August venait de s'introduire au salon, à la suite de sa filleule, qu'il gâtait beaucoup trop au goût des parents. Le jeune homme avait suivi à la lettre, la seule demande que Wilhelm lui avait faite. Il devait être un excellent parrain et, jusqu'à présent, il ne l'avait pas déçu. Oh bien sûr, au début, ses actions étaient peu importantes, mais à chaque année qui passait, il se rapprochait d'avantage de la petite. Il ne l'avait jamais avoué, mais Wilhelm savait qu'il était impossible de résister à sa fille. Elle avait la douceur incroyable de Félice et le caractère affectueux et coquin de son oncle décédé avant sa naissance. Ses cheveux bouclés, d'un brun profond et toujours en bataille, étaient un mélange indéniable qui lui venait de ses deux véritables parents.

Le parrain souriait de toutes ses dents alors qu'il prit place, tout près de Félice, sur le canapé qui faisait face au prince.

— Tu viens ma chérie ? Tonton August et papa doivent avoir des conversations de grandes personnes, tenta Félice pour fuir la proximité du lord qui travaillait en étroite collaboration avec son mari.

— Oh ! Non, maman ! On vient à peine de rentrer, couina Érika en s'accrochant au cou de son père.

— Pas de discussion, jeune fille. Tu dois être propre pour entrer à table et à ce que je vois, tu as mangé une pomme de tire.

— C'est pas vrai, répondit la fillette en regardant son parrain pour avoir son aide.

— Cette fois-ci, tu ne peux pas mentir, ma puce. Tu as du rouge jusque dans les cheveux.

— Elle fit des yeux assassins à August avant de soupirer et de suivre sa mère.

Les deux hommes s'amusèrent du comportement impétueux de la jeune fille.

— Tu crois qu'elle va me pardonner de l'avoir poignardée dans le dos, rigola August en se replaçant plus confortablement.

Wilhelm cessa instantanément de sourire. Ce n'était pas la seule qu'il avait poignardée dans le dos. Le prince et son épouse en avait fait les frais depuis les six dernières années.

— Ça devrait aller, finit par répondre le prince en replaçant une mèche de cheveux. Tu veux un scotch ?

— Avec plaisir, j'en aurais grand besoin.

— Moi aussi ! Alors, aussi bien se saouler la gueule comme au bon vieux temps.

— Je suis désolé Wille. Je ne voulais pas te rappeler...

— T'en fais pas, j'ai passé par dessus.

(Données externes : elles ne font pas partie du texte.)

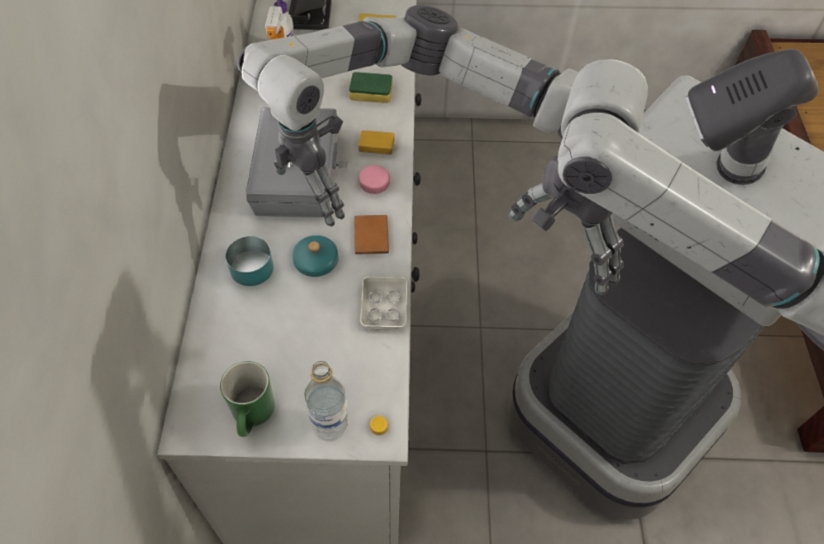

J'étais préoccupé par autre chose, répondit-il en tendant le verre à son cousin.

Il remplit son propre verre et pendant qu'August patientait, ce dernier regarda les revues qui jonchaient la table.

— Tu penses encore à lui, demanda enfin le noiraud en voyant qui était le sujet principal des magazines.

— On est pas tous contre la vie des gens du peuple, tu sais, siffla le prince en calant son second verre.

— J'ai fait des efforts depuis les six dernières années. J'avais des raisons d'être aussi en colère contre eux. Je vois un psychologue depuis des années pour essayer de tout comprendre, déclara August en calant son verre, à son tour.

Wilhelm se releva à nouveau et ramena la bouteille sur la table. Il ne savait pas trop quoi répondre à son cousin. Jamais il n'avait parlé de ses séances. Peut-être qu'il essayait réellement de changer, au fond. Il remplit les deux verres et ne répondit pas.

— Je le fais pour Félice. Je ne peux pas supporter la tête qu'elle fait lorsqu'elle me voit et, surtout pas, qu'elle quitte la pièce dès qu'elle en a l'occasion.

Le prince leva son verre bien haut puis le porta à ses lèvres. Cela promettait d'être un apéro des plus difficiles.